AI models, especially with the introduction of DCAI systems, can also power accurate image translation tools. These are capable of translating text found in images that serve multilingual audiences, like product inserts, user manuals, product renders, and more.
Streamline Data Privacy Compliance
According to Gartner, 40% of privacy compliance solutions will use AI technology. A good example is the use of AI in following data privacy protocols in healthcare translations.
Using NLP, sensitive patient information can be automatically anonymized, protected, and in line with the Health Insurance Portability and Accountability Act. DCAI-powered services, with the help of customized neural network models, can automatically filter non-inclusive or offensive language that may slip through traditional translation services.
Enhance Inspection Systems
DCAI in a production environment and iterative workflows are a huge timesaver.
Companies in the medical and manufacturing industries can use DCAI systems to accelerate the inspection process, teaching the model to better spot and label product defects. Rather than training an AI system with inconsistent data and generating skewed results, a DCAI strategy ensures data is uniform, relevant, and clean.

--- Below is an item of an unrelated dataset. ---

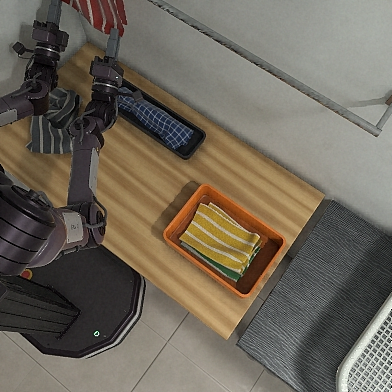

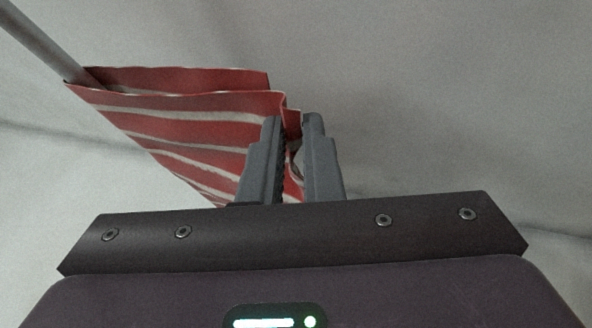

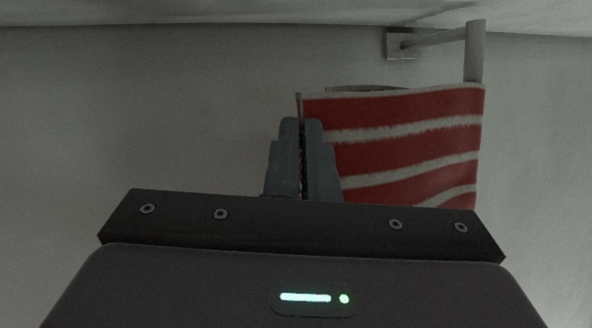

Improve Customer Experience Through Personalization at Scale
The benefits of DCAI eventually make their way to consumers through improved product and service quality. However, that’s not the only way AI affects the customer experience.

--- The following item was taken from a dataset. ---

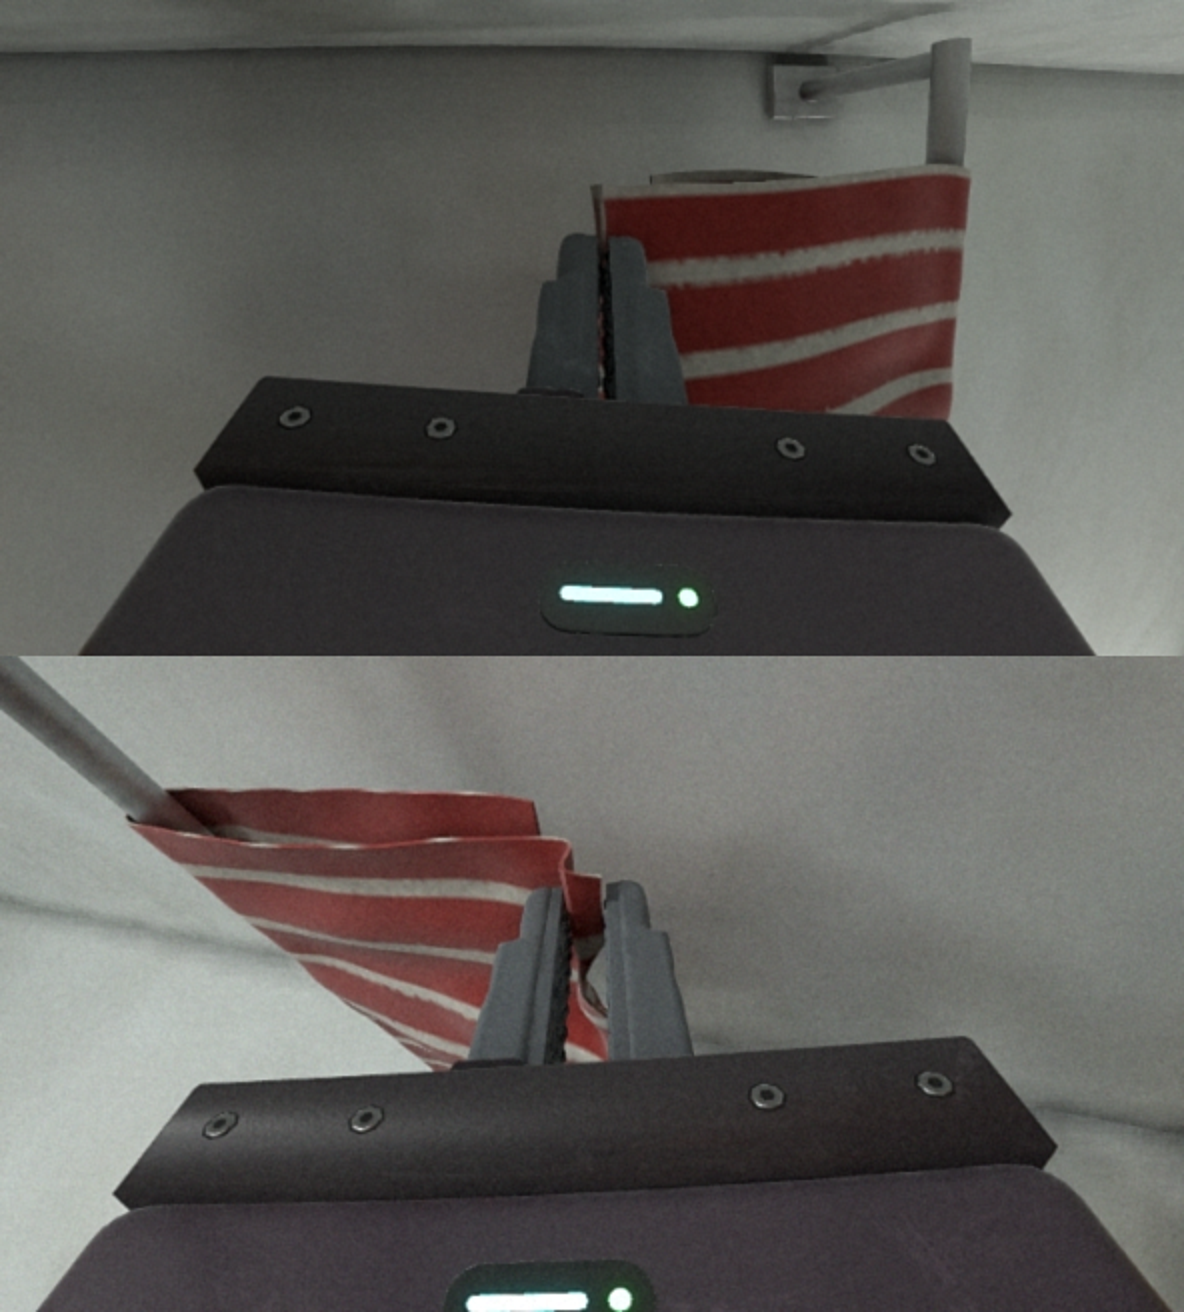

To create personalized marketing experiences tailored to each customer, AI solutions can rapidly sift through truckloads of data, including buyer intent, online behavior, and previous brand interactions.
Sales teams can also take advantage of DCAI systems to identify high-priority prospects, including global accounts that are ready to close a deal. Customer intelligence platforms can use AI to sort prospects according to their recent activities, technology stack, and bits of firmographic data (cleaned up and optimized by DCAI).
You can also add AI-enabled (multilingual) chatbots to the mix, using conversational AI, in customer support and to further enhance CX.
Gather More Quality Data on Autopilot
AI requires massive amounts of high-quality data to function reliably (and global AI requires multilingual data). High-quality data, on the other hand, requires data to be collected quickly and efficiently en masse.
A data-centric approach supercharges this cycle with reliable data from the very beginning. It can provide AI models with the quantity and quality of data needed to shoot for maximum accuracy.
DCAI also catches labeling issues and inconsistencies early to prevent confusion and failure down the line. Other ways data-centric AI can empower global marketing include:
- Customer success
- AI content assistants
- AI-powered risk management
Use Data-Centric AI to Connect With Global Audiences
In a world where further breakthroughs in AI models get diminishing returns, organizations need to shift their focus to the other side of the equation: the data.
Execution-wise, it’s as simple as finding the best DCAI vendor that fits your global AI and business goals.